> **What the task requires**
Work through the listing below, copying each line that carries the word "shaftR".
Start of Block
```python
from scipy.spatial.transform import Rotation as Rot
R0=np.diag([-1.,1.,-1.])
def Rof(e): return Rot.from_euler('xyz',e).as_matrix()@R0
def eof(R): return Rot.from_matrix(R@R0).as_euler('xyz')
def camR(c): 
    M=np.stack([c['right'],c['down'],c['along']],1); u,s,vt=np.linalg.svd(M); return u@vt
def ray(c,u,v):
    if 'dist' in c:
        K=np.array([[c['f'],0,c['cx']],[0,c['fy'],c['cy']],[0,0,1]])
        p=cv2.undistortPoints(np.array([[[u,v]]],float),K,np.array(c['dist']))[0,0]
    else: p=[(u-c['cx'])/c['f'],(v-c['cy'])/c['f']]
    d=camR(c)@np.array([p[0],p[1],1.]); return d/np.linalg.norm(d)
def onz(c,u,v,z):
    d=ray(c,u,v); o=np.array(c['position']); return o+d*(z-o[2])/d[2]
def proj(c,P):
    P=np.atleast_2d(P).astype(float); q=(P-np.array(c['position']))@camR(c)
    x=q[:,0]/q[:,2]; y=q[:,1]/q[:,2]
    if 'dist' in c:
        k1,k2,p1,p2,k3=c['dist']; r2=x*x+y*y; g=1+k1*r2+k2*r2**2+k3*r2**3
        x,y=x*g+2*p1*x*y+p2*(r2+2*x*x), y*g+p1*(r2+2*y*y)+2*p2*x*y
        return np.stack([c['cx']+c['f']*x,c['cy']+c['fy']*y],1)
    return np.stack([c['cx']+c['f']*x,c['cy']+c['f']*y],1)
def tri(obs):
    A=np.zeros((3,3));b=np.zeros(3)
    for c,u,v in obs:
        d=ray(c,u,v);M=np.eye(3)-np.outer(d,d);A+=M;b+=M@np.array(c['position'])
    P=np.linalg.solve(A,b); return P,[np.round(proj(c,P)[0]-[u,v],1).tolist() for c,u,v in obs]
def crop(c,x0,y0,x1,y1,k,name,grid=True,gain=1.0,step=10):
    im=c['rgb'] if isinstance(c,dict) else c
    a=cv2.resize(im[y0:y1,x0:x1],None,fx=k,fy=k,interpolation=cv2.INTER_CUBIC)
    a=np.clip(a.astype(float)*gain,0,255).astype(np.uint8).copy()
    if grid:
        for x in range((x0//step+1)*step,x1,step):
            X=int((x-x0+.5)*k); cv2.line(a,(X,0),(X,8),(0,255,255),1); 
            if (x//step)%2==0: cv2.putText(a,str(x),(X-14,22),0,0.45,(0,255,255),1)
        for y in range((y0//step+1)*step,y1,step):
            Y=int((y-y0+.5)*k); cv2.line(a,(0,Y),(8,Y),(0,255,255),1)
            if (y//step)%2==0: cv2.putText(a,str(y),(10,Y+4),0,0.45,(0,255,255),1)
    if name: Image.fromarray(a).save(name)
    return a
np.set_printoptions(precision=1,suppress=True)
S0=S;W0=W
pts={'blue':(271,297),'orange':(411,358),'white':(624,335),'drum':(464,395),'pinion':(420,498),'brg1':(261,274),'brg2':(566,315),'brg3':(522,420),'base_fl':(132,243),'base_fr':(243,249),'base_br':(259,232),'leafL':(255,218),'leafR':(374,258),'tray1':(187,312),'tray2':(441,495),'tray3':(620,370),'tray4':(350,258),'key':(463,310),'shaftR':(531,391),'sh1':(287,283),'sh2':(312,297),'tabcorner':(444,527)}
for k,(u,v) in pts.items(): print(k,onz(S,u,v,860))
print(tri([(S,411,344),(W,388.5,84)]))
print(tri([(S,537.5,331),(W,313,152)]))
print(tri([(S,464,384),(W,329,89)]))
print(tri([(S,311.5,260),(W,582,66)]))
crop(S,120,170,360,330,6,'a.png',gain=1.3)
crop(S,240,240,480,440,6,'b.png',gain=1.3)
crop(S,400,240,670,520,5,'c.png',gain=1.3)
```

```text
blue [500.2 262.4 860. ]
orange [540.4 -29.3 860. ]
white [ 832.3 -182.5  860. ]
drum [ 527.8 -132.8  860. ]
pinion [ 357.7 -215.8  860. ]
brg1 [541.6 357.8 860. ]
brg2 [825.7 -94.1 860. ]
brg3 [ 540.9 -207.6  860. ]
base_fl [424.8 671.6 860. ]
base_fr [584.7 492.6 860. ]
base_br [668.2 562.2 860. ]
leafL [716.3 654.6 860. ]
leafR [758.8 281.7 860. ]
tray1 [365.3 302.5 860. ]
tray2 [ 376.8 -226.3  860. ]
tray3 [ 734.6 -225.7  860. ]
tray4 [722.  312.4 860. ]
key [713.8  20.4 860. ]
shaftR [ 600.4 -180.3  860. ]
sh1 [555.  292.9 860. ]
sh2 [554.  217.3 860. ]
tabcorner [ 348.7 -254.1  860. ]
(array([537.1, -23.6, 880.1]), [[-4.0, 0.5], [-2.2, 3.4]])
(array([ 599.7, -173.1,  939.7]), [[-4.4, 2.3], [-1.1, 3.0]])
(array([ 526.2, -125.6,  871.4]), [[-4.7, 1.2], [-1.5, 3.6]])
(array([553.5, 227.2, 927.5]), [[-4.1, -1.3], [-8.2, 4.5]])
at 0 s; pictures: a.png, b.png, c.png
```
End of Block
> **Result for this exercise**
pts={'blue':(271,297),'orange':(411,358),'white':(624,335),'drum':(464,395),'pinion':(420,498),'brg1':(261,274),'brg2':(566,315),'brg3':(522,420),'base_fl':(132,243),'base_fr':(243,249),'base_br':(259,232),'leafL':(255,218),'leafR':(374,258),'tray1':(187,312),'tray2':(441,495),'tray3':(620,370),'tray4':(350,258),'key':(463,310),'shaftR':(531,391),'sh1':(287,283),'sh2':(312,297),'tabcorner':(444,527)}
shaftR [ 600.4 -180.3  860. ]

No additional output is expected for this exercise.